Have you read the paper? I have, and it is very much not the case of what is going on here. There are multiple deeply clever bits in this argument. If this were written by a human, it would be recognized as highly insightful. Moreover, you are also missing how much what human mathematicians often do really does look like what you are dismissing. I've worked on hundreds of problems, and gotten successful results in maybe 5 or 6 of them. If someone dismissed humans under that basis, you'd recognize the problem.

And if you read the raw output of the AI, it looks a lot like what human mathematicians do. We try one thing. It fails. We try to look at a related theorem; doesn't generalize. We go check a few cases; doesn't give much insight, so we rope an undergrad into writing some code for us to go up a big more. Then, we're sitting in a seminar on a completely different topic, and trying to pay attention while the speaker does a really poor job explaining their research, we're like "Hmm, what if I tried to combine it with that other thing we saw 2 years ago." That still doesn't work. But then six months later, you bash your head against the problem a bit more trying to use some sophisticated representation theory results, and then you are falling asleep and you realize that other thing from now 2.5 years ago combines with a pattern the undergrad mentioned in the data that you didn't think was important, and you get a result. Mathematicians work by trying lots of different things on lots of different problems.

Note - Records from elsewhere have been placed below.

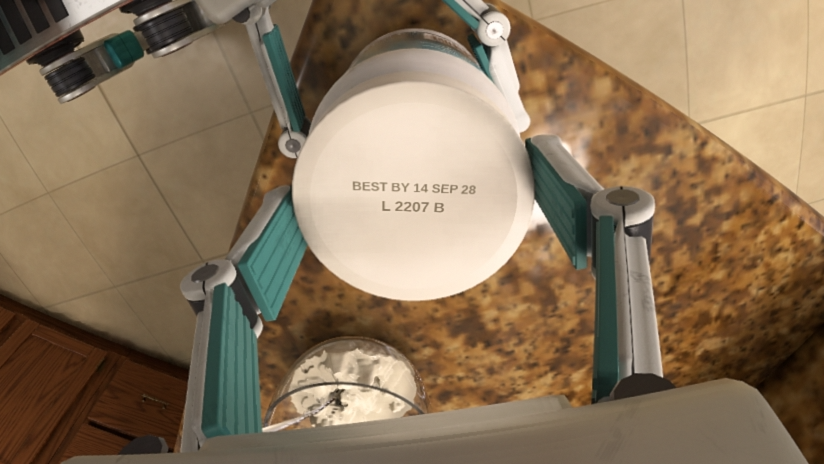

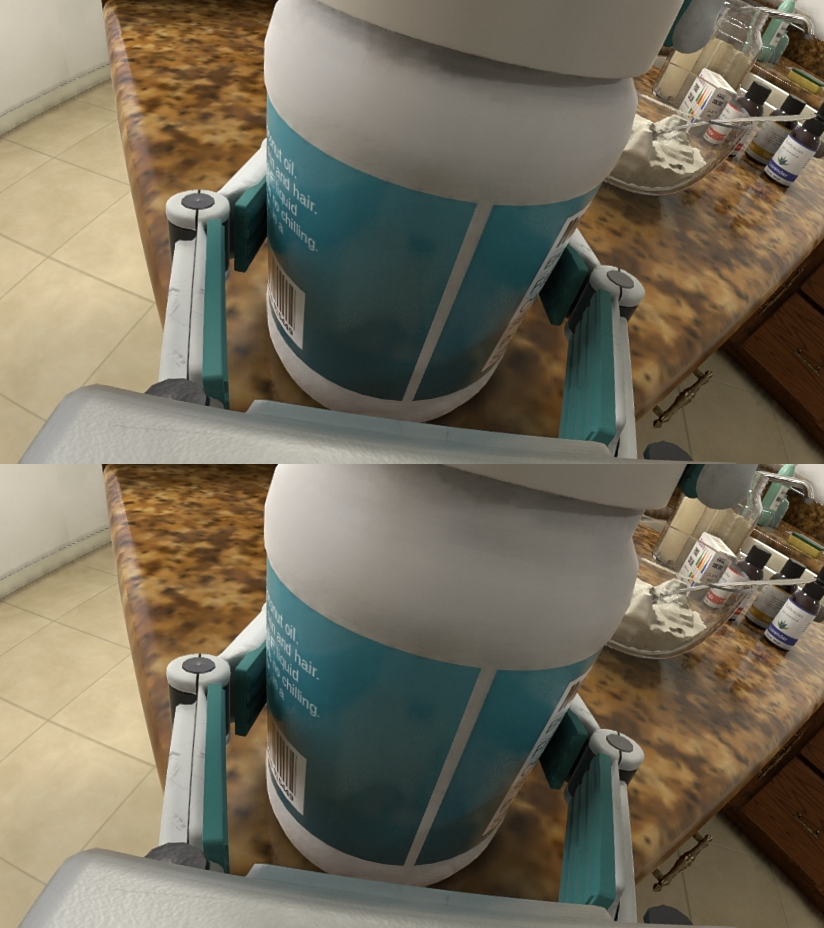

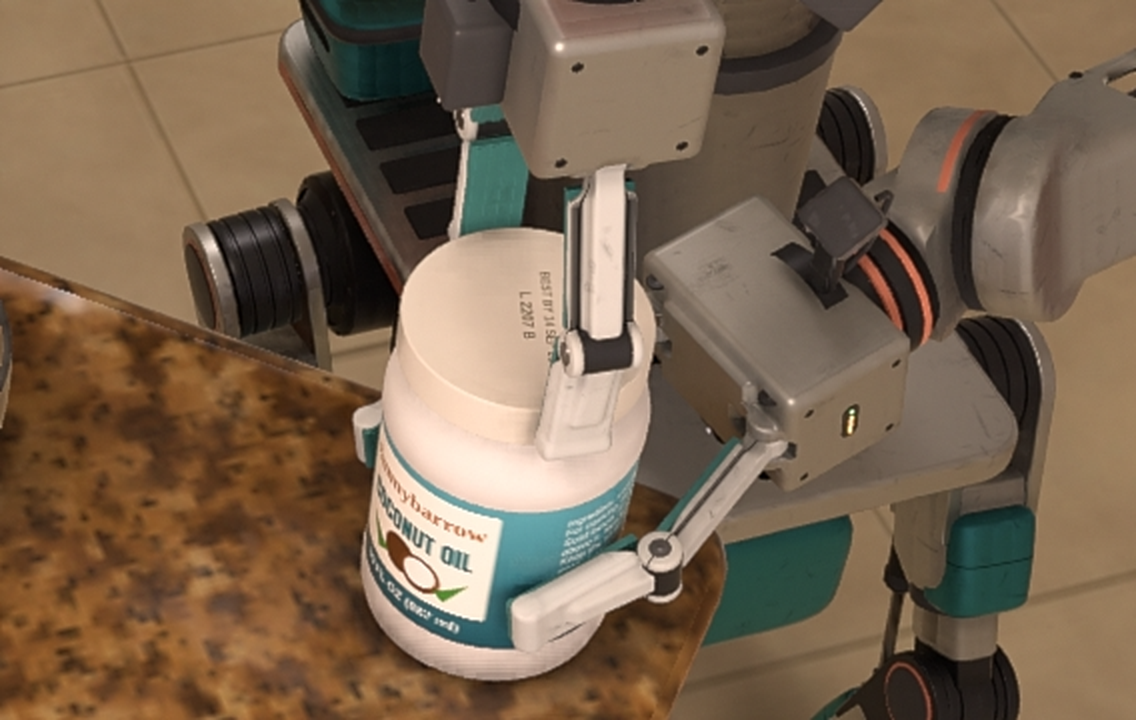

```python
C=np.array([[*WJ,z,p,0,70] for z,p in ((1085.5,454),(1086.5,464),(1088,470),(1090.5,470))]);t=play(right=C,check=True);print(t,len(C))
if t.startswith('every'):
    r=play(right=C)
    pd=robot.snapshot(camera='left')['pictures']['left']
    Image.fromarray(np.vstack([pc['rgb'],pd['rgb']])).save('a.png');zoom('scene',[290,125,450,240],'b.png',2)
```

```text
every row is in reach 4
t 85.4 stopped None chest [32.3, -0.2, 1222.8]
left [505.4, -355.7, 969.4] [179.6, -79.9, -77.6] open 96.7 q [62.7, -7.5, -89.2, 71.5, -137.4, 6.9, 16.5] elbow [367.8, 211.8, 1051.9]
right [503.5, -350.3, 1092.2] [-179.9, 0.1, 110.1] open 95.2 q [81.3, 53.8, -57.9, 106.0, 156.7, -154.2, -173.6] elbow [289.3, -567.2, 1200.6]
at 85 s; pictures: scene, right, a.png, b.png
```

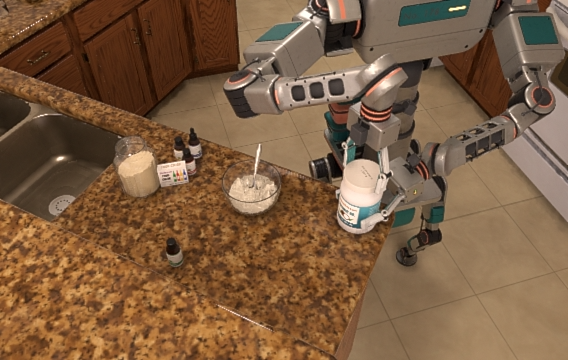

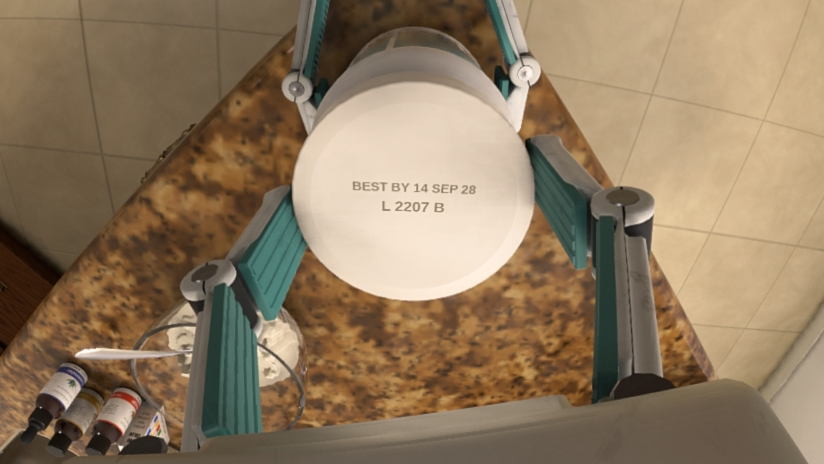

All mathematicians build math by leveraging what other mathematicians have done. When Andrew Wiles proved enough of the Modularity Theorem to prove Fermat's Last Theorem, he was leveraging ideas from all over, from algebraic geometry, from representation theory, from complex analysis, from Galois theory, from elliptic curves, etc. Combining that was the big thing. When Peter Scholze and Dustin Clausen recently did their work on "condensed mathematics" (which may get Clausen a Fields Medal- not Scholze since he already has one), they were seeing deep patterns in a whole bunch of existing work, and then used existing work to leverage together that those patterns were real. All math builds on existing math going back to people in caves wearing bear skins who were thinking about how to count beyond using their fingers and toes.